High Precision Fault-Tolerant Quantum Circuit Synthesis by Diagonalization using Reinforcement Learning

Resource efficient and high precision compilation of programs into quantum circuits expressed in Fault-Tolerant gate sets, such as the Clifford+T gate set, is vital for the success of quantum computing. Optimal analytical compilation methods are known for restricted classes of unitaries, otherwise the problem is intractable. Empirical search-based synthesis methods, including Reinforcement Learning and simulated annealing, can generate good implementations for a more extensive set of unitaries, but require trade-offs in approximation precision and resource use. We leverage search-based methods to reduce the general unitary synthesis problem to one of synthesizing diagonal unitaries; a problem solvable efficiently in general and optimally in the single-qubit case.
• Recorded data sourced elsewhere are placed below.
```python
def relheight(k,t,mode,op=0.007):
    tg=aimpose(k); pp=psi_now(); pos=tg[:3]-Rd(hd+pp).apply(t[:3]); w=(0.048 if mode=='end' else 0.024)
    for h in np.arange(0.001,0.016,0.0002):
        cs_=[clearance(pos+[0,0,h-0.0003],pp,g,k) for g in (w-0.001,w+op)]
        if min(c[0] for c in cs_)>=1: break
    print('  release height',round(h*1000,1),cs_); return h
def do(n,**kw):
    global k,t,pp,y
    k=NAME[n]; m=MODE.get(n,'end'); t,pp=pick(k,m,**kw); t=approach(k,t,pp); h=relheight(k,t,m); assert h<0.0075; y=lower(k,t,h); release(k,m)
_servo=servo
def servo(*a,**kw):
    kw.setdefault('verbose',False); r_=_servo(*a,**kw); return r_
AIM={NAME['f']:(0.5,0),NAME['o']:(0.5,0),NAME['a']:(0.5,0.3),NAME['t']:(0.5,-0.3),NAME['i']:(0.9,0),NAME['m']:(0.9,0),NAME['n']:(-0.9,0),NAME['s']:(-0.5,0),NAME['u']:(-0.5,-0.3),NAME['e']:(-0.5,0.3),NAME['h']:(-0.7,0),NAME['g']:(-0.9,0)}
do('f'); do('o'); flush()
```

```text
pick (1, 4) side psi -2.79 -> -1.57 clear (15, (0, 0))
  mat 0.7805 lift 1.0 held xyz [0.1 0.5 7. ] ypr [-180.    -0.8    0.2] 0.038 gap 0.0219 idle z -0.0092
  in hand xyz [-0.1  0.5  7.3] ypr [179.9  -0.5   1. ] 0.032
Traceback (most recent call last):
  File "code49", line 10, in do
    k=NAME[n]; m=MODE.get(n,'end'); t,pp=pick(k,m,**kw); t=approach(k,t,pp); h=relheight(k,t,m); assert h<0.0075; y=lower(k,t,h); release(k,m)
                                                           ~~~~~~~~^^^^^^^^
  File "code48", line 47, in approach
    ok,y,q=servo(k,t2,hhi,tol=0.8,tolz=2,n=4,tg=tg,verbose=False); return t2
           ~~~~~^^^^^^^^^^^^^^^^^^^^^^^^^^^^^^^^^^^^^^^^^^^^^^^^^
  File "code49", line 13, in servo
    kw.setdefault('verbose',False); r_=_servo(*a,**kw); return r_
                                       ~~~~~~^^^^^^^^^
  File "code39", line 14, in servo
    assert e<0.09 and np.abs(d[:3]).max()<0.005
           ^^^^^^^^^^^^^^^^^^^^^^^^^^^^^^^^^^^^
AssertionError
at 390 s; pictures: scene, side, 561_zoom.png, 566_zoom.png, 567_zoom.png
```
We demonstrate how our approach improves the implementation precision attainable by Fault-Tolerant synthesis algorithms on an array of unitaries taken from real quantum algorithms. On these benchmarks, many of which cannot be handled by existing approaches, we observe an average of 95% fewer resource-intensive non-Clifford gates compared to the more general Quantum Shannon Decomposition. On a subset of algorithms of interest for future term applications, diagonalization can reduce T gate counts by up to 16.8% compared to other methods.